Second, not only is it one of the oldest books in the New Testament, it is one of the shortest books also.  It contains only 79 verses.
Third, it is one of the easiest books to understand. Everything Paul writes here is simple, clear, and direct. It is not a doctrinal presentation that deals with hard questions. It is not full of deep theology exploring complicated subjects.  It is a short letter to a young church. 
And fourth, it is one of the most practical books in the New Testament. In five short chapters Paul deals with a wide range of truth. He deals with topics like what it means to be saved, integrity, compassion, the Word of God, heavenly rewards, suffering, prayer, moral purity, hard work, the Second Coming of Christ, the role of spiritual leaders, dealing with difficult people, and testing spiritual gifts.
Because it is so clear, it is a great book to preach and study. It is also a wonderful book for new believers to read. Everyone can understand its message.
Now just to set the scene for its writing, we need a little background.  Acts 17:1-9 records the story of the founding of the church in Thessalonica. The city of Thessalonica was a seaport town in ancient Greece. As such, it was an important crossroads for East-West travel. The port contained a superb harbor that attracted ships from every part of the Mediterranean Sea.
The famous Egnatian Way (a highway system) that connected Rome with Asia to the east passed through Thessalonica. Thus it was a strategic center. Whatever happened there would soon spread everywhere.
The population consisted of four main groups: Greeks, Romans, Jews, and Orientals. Most of the people were idol-worshiping pagans. The Apostle Paul visited Thessalonica on his second missionary journey.
After preaching in the local synagogue for “three Sabbaths”, which might mean around 15 days or it might mean his stayed, however long, allowed him to preach on three Sabbaths that were not consecutive, he was forced to leave town under pressure from the Jews who stirred up the local rabble.
Paul’s brief ministry resulted in a small congregation made up mostly of converted Greeks along with a few believing Jews and some leading women of the town. It was clearly a predominately Gentile congregation.
In order to understand the letter you need to know one important fact: Paul left Thessalonica before he really wanted to. His premature leaving caused many of the younger believers to wonder about him and his ministry and some were tempted to give up their faith under the continuing pressure.
After leaving Thessalonica Paul went to Athens. From Athens he sent Timothy back to Thessalonica to see how the church was doing while he went on to Corinth alone. Timothy eventually reported back to Paul regarding the state of the young church.
Evidently he told Paul that the church was doing well but was under intense pressure to give in. Certain rumors against Paul were being spread because he left town so suddenly. There were also various moral and doctrinal problems in the church.
Although Paul wanted to return, circumstances prevented him.
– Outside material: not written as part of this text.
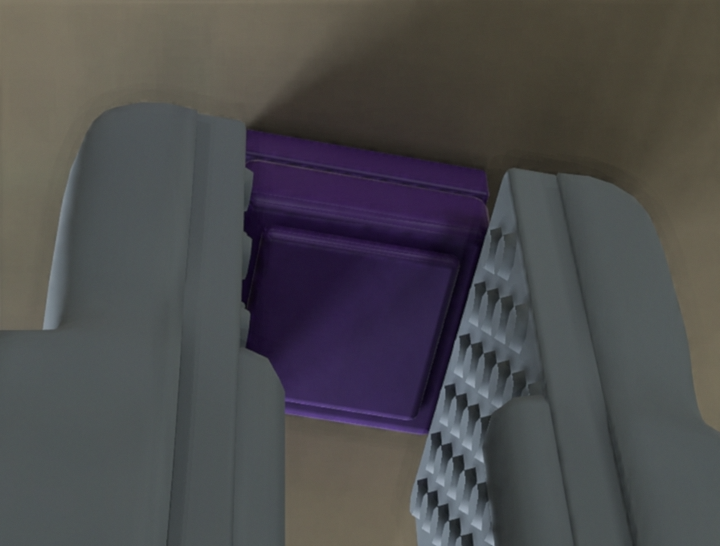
So he wrote a letter of encouragement to this young church. That letter is the book we call 1 Thessalonians.
Now to me, this letter reveals the heart of Paul more than any other letter he wrote. If you want to know what he believed, read Romans but if you want to know what he was like as a person, read 1 Thessalonians.
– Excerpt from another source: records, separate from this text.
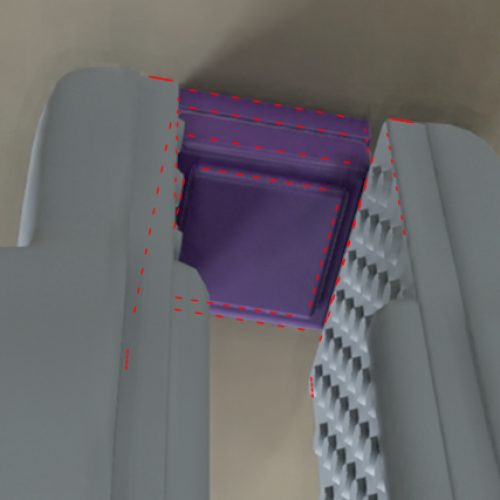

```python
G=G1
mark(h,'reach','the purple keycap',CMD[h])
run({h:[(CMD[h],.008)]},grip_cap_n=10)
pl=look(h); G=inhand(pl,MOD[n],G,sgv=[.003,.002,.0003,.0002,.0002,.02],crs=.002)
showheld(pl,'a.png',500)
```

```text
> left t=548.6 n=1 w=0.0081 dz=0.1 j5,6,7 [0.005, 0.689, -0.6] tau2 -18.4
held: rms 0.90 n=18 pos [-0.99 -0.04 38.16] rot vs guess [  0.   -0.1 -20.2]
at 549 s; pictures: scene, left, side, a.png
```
Listen to how the letter begins:
1 Thessalonians 1:1-3
How encouraging these opening words must have been to that young congregation made up entirely of new believers. Everything Paul writes is meant to lift their spirits. They were the “church in God.” They knew the Lord Jesus Christ. They had experienced the grace and peace of God. Paul prayed for them. He thanked God for them always.
Consider the Christian graces he mentions: the work that comes from faith, the labor motivated by their love, the endurance that flowed from their hope. That trio is one of Paul's favorites.  You will hear it quite often in his correspondence with the churches and it is an accurate comprehension of the whole of the Christian life, which begins in faith, continues in love, and culminates in the hope of eternal life.
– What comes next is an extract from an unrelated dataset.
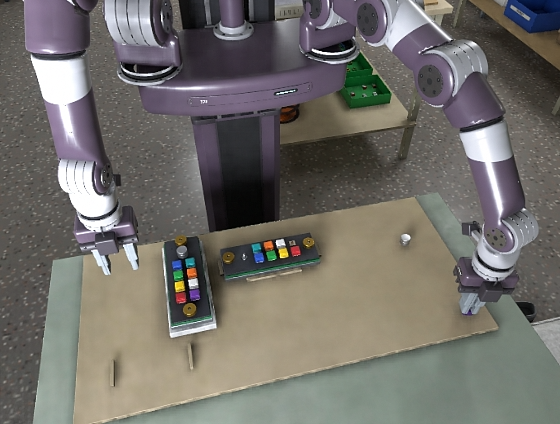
If the Thessalonians wondered how Paul felt about them, and if they were tempted to doubt the work of God in their midst, they need only read and re-read these opening verses. God had been powerfully at work in those few brief weeks at Thessalonica and Paul makes that fact abundantly clear.
Then, following this introduction, Paul begins the body of the letter, and it's as if he says to this young congregation, "It is obvious God is at work in and through you.  The foundation is in place.  You've started off on the right foot.  Now just take it one step at a time."
And it is that phrase I would suggest as a theme for our study.  The truth is, the Christian life isn't all learned and lived at one time, then applied as we grow older.  We are living out this journey and we live it one step at a time.  We learn and grow and mature as those lessons are introduced to us.  So for the next few Sundays, we'll walk with Paul through this letter "One Step at a Time."
Now, you know any journey begins with the first step, and in the Christian life, that step is conversion.  And let me quickly insert, any time anybody gives their life to Christ, that is a step in the right direction.  No matter where you are or what you're doing, whether you are upright and moral, or downright ornery, if you've never been converted to Christ, then salvation is a step in the right direction.
In his book called Life As It Was Meant to Be , Lloyd Ogilvie writes, “The great need today is for the conversion of religious people who, though they believe in God, are heading away from Him and not toward Him.” 
He goes on to say that authentic conversion always comes in response to God’s call and always results in a radical reorientation of the whole life. It changes our direction and that change stands the test of time.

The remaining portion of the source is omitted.